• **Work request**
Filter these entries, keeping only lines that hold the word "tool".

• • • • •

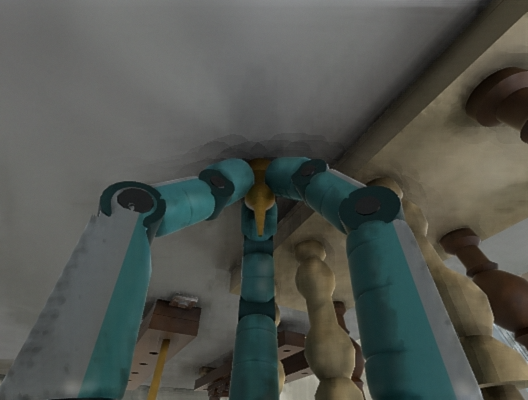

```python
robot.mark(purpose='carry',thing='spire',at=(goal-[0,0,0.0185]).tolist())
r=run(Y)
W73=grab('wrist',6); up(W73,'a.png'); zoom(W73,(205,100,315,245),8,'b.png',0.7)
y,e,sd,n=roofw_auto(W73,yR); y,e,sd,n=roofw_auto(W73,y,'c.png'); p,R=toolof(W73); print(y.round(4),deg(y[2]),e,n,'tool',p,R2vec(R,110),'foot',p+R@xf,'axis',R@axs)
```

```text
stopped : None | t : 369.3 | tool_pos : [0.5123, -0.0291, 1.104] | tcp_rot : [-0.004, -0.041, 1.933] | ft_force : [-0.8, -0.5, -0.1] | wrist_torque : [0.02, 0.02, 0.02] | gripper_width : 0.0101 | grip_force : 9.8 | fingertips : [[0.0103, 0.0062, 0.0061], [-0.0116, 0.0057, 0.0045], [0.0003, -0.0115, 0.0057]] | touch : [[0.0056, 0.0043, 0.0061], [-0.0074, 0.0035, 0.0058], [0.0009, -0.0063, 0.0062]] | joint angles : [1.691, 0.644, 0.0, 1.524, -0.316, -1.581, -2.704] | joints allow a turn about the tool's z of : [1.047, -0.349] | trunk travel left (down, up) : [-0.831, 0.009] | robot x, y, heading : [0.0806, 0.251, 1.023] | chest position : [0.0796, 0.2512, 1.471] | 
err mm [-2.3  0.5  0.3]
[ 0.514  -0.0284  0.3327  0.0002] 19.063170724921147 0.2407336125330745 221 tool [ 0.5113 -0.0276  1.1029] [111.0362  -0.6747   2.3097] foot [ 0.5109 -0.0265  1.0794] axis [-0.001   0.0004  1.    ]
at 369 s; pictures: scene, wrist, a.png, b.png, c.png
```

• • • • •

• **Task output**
y,e,sd,n=roofw_auto(W73,yR); y,e,sd,n=roofw_auto(W73,y,'c.png'); p,R=toolof(W73); print(y.round(4),deg(y[2]),e,n,'tool',p,R2vec(R,110),'foot',p+R@xf,'axis',R@axs)
stopped : None | t : 369.3 | tool_pos : [0.5123, -0.0291, 1.104] | tcp_rot : [-0.004, -0.041, 1.933] | ft_force : [-0.8, -0.5, -0.1] | wrist_torque : [0.02, 0.02, 0.02] | gripper_width : 0.0101 | grip_force : 9.8 | fingertips : [[0.0103, 0.0062, 0.0061], [-0.0116, 0.0057, 0.0045], [0.0003, -0.0115, 0.0057]] | touch : [[0.0056, 0.0043, 0.0061], [-0.0074, 0.0035, 0.0058], [0.0009, -0.0063, 0.0062]] | joint angles : [1.691, 0.644, 0.0, 1.524, -0.316, -1.581, -2.704] | joints allow a turn about the tool's z of : [1.047, -0.349] | trunk travel left (down, up) : [-0.831, 0.009] | robot x, y, heading : [0.0806, 0.251, 1.023] | chest position : [0.0796, 0.2512, 1.471] | 
[ 0.514  -0.0284  0.3327  0.0002] 19.063170724921147 0.2407336125330745 221 tool [ 0.5113 -0.0276  1.1029] [111.0362  -0.6747   2.3097] foot [ 0.5109 -0.0265  1.0794] axis [-0.001   0.0004  1.    ]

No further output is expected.